このエリアは全部奇数だから点を調整しやすい。
60以下で点数を調節する場合、16を基準にする。
16、32、48だ。
残り16なら8と16を狙う。
8と16は隣接しているからだ。
16を外しても8なら、次に8のシングルを落せば上がれる。
16が基準になるのならその上は32。
16が逸れて8に行ったら残りは24。
8のトリプルを狙い、8のシングルに逸れたら16のシングルを狙う。
あるいは12を2回狙って24にしてもいい。
16の隣にある7に逸れたら残りは25。
8と16のように10と15も隣り合っている。
10と15の間を狙い、10に行けば15を、15に行けば次は10を狙う。
32の上は48。
これまでのパターンを応用して攻めればいい。
48の上は60だ。
64でも大した問題はないだろう。
こうして綿密に計算しながらプレイしていると、
「俺の勝ちだな」
「ぐ、やるわね」
瑞穂よりダーツの腕が劣る俺でも勝てる。
「また俺の勝ちだな」
「うう……」
連戦連勝だ。
なぜなら、
「えーと、このラウンドで持ち点が80以下になるのよね。それを効率よく上がるためには……」
瑞穂が指折り数えながら計算する。
「えーと、えーと……」
だが計算しているようでいて、何をどのように計算すればいいのかをそもそも理解していない。
ゼロワンはバカに向かないゲームなのだ。
「……ねー、どうすればいいの?」
とうとう泣きついてきた。
「64・68・72・76・80のどれかに調整しろ」
「なんで?」
「今あげた数字は16から20までの数字4本で上がれる。同じ数字を狙い続けることができるわけだから、上がれる可能性が高い。まずはトリプルを狙って、狙い通りトリプルを落とせたらシングル。トリプルが逸れてシングルになってもまたトリプル。それでもシングルになったら最後はダブル。これで1ラウンド以内に上がれる」
「???」
いまいち理解していないようなのでわかりやすくまとめることにする。
「64・68・72・76・80は16・17・18・19・20の同じ数字4本で上がれる」
ホワイトボードに要点を箇条書きにしていく。
1ラウンドで上がるにはトリプル→シングル(たとえば64なら、16のトリプル48が当たったら次はシングル16を狙う)

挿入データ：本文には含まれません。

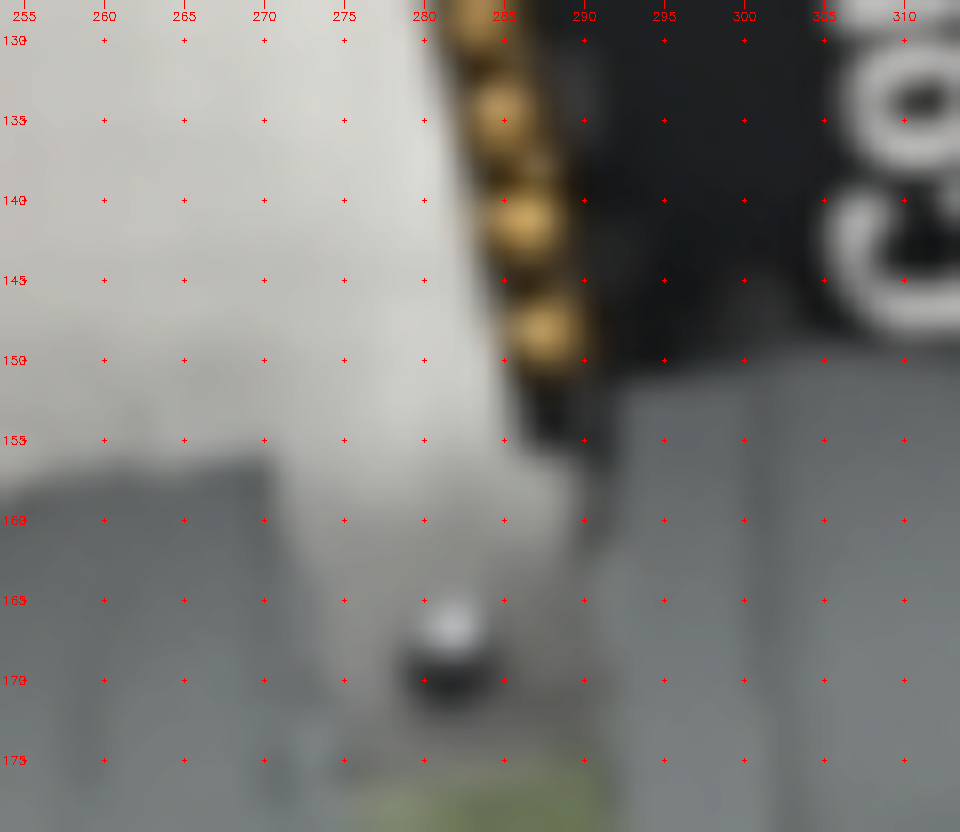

トリプルを失敗してシングルになったらシングル→トリプル(シングル16になったらトリプル48を狙う)
二度トリプルを失敗したらシングル→シングル→ダブル(シングル16→シングル16ならダブル32を狙う)
最悪の場合でも同じ数字のシングル→シングル→シングル→シングル
「なるほど」
「シングルに当てられるのが前提だけどな」
それでも3投の内1投でもトリプルかダブルに当てれば攻略できると考えれば精神的にも楽だろう。

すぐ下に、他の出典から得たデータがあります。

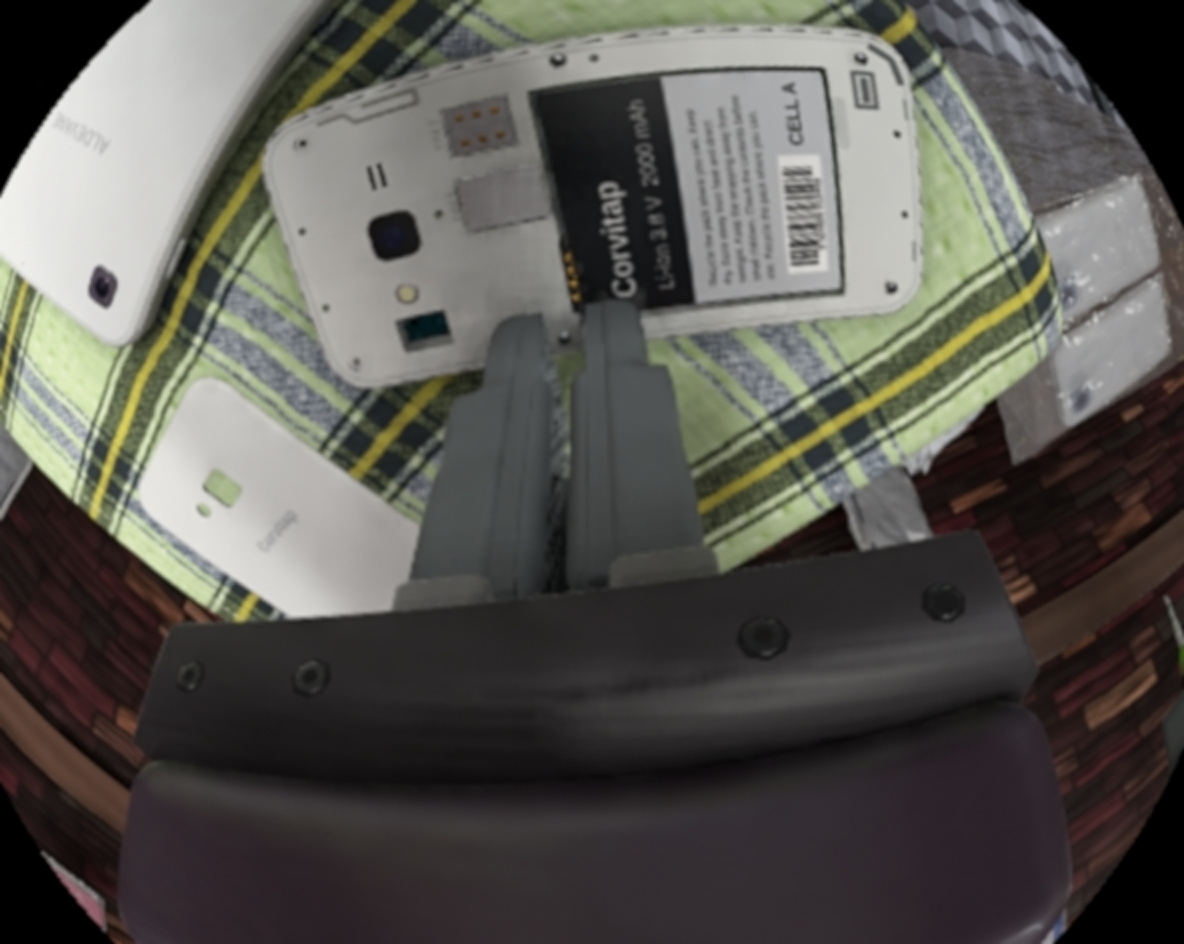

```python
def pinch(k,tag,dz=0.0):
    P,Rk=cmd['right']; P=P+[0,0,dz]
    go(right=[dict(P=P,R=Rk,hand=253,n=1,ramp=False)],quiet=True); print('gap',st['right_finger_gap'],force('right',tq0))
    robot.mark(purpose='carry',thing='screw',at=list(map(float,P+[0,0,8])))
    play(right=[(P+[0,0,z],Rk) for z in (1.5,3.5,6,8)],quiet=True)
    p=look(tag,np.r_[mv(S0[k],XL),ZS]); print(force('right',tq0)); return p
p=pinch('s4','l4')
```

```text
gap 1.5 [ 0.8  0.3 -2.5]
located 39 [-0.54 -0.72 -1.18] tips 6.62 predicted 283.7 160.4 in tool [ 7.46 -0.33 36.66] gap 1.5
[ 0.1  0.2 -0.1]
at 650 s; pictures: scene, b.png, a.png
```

最終ラウンドには4の倍数を残せば上がりやすいから、持ち点が偶数なら偶数が隣接している16と8、10と6、18と4を狙うと4の倍数に調整しやすい。
「すごい!」
「すごくない。小学生レベルの計算だぞ」
「ふふん。計算の仕方さえわかればこっちのものよ!」
「じゃあオフィシャルルールを採用しよう」
「へ?」
「『マスターアウト』っていうルールがあってな、最後の一投はダブル・トリプル・ブルじゃないと上がれないっていうルールだ」
「ええっ!?」
「大会では『ダブルフィニッシュ』が基本らしい。当然これまでとは計算の仕方も違ってくる。さて、計算できるかな?」
「えーと……」
瑞穂が両手の指を駆使して数えだした。
そして、
「……これ非公認の試合だから」
こいつが公式試合に出場することは永遠にないだろう。